Attention!
Cette vidéo contient des scènes au contenu graphique qui pourraient choquer, et est réservée à un auditoire averti.
Description
M. Paquin raconte ce qui lui est arrivé entre le moment de sa blessure à la cote 166 et son retour au front.
Yvan Paquin
Enfant, Monsieur Paquin perd sa mère. Son père, un tavernier se remarie, mais sans succès. Le jeune Yvan se retrouve donc pensionnaire. Pendant son séjour de douze ans en pension, il devient orphelin à l’âge de seize ans. Possédant ce qu’on appelait à l’époque une 11e scientifique, il quitte l’école en 1949. Il se rend compte qu’il est un peu délinquant et, voulant se redresser, il joint l’aviation. Malheureusement, il ne s’entend pas avec ses collègues de travail Franco-Ontariens et il quitte l’aviation pour s’enrôler avec le Royal 22e Régiment. C’est avec ce régiment qu’il se retrouve sur le front coréen en 1951-52. C’est là, à la cote 166, qu’il subit sa blessure de guerre, mais il retourne au front avant de quitter la Corée.
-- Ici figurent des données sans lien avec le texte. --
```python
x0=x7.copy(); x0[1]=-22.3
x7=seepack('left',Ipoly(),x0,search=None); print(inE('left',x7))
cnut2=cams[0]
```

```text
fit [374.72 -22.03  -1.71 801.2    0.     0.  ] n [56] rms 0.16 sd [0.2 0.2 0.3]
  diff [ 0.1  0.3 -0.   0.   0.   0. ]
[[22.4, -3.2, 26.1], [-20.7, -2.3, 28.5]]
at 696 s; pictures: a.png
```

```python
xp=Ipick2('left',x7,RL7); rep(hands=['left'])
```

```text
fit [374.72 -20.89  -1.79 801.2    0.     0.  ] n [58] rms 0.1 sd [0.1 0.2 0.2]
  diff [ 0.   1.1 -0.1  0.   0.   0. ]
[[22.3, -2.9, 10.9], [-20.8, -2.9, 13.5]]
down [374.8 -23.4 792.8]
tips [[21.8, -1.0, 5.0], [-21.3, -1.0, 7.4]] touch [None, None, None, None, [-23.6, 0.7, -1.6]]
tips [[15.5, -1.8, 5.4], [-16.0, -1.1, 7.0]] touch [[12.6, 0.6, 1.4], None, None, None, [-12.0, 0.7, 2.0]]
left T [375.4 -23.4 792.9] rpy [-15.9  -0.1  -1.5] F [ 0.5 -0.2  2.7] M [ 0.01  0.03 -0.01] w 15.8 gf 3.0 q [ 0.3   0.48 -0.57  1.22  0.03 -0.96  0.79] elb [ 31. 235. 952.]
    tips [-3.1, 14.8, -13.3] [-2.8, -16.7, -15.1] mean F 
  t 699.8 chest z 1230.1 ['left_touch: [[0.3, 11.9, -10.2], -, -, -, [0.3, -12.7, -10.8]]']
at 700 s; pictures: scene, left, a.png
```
Plus tard, plus avancé en grade, il se retrouve à Chypre, au sein de la Force des Nations Unies chargée du Maintien de la Paix à Chypre (UNFICYP) et y commande des hommes. Il est aussi affecté en Allemagne quelques années et termine sa carrière avec le grade d’adjudant.
Transcription
Vous savez, quand vous êtes blessé… D’abord ça fait mal un morceau d’acier qui vous rentre dans’cuisse pis qui coupe le nerf fémoral. Ça rentre ça pis ça s’arrête à l’os. Pis là, quand vous déchirez votre pantalon… c’est pas dur à déchirer y’avait des trous partout. Vous rouvrez ça, pis on a un… après notre casque d’acier on a un Shell Dressing. C’est un gros pansement qu’on peut mettre sur la blessure pis attacher ça comme il faut, faire un genre de garrot. Là j’ai déchiré mon pantalon pis là j’vois… le trou était pas grand de même, le trou était grand comme ça, mais là vous voyez du sang à’grandeur pis vous savez pas ce que vous avez. Là j’ai mis mon Shell Dressing pis là j’ai attendu les, les brancardiers.Ils nous ont sorti de là. Nous ont embarqués dans un véhicule, ce qu’ils appellent un Half Track là, les, les track en arrière pis des roues en avant. Pis là on s’en va au FDS, Forward Dressing Station là.Pis nous autres, sur le champ de bataille, on n’avait pas d’unité chirurgicale pour opérer quand les gars étaient blessés. Le plus près de nous autres, on côtoyait les Américains, fait que j’me suis ramassé dans un M.A.S.H. Fait que j’ai été opéré comme le 10 au matin, il m’ont mis un pansement, j’me suis réveillé. J’avais demandé moi, avant de m’endormir, d’avoir le morceau de… après moi avec un diachylon. Ce qui avait été fait. Mais ce qui m’a marqué le plus de cette affaire là c’est que le matin en me réveillant, j’ai entendu un genre de scie mécanique. J’ai demandé à un infirmier, j’ai dit : « Êtes-vous en construction ? » Parce qu’un M.A.S.H c’est en-dessous de la tente. « Non, non. » Il dit : « C’est une jambe qu’on vient de couper à un de nos soldats qui a pilé sur une mine. » Pffft. Tabarouette ! La tête m’a retombée sur mon oreiller pis j’pense j’ai parti à pleurer, je le sais pas. En tout cas… une drôle de sensation, hein. Vous savez, vous entendez ça dans un hôpital, une scie mécanique… ça fait drôle.Pis le lendemain matin, j’ai pris un avion hôpital, un Dakota, pour m’en aller au Japon. J’ai passé trois semaines à l’hôpital. Du 10, c'est-à-dire du 11 au 31, au 30 novembre. Pis là j’ai sorti au mois de novembre pour m’en aller dans un camp qu’y’appellent de récupération. Là vous faites de l’entraînement monsieur là, pour vous écoeurer à en mourir. D’abord, ils veulent vous retourner au combat. Back to the front ! Envoye en avant ! Ç’a pris six semaines.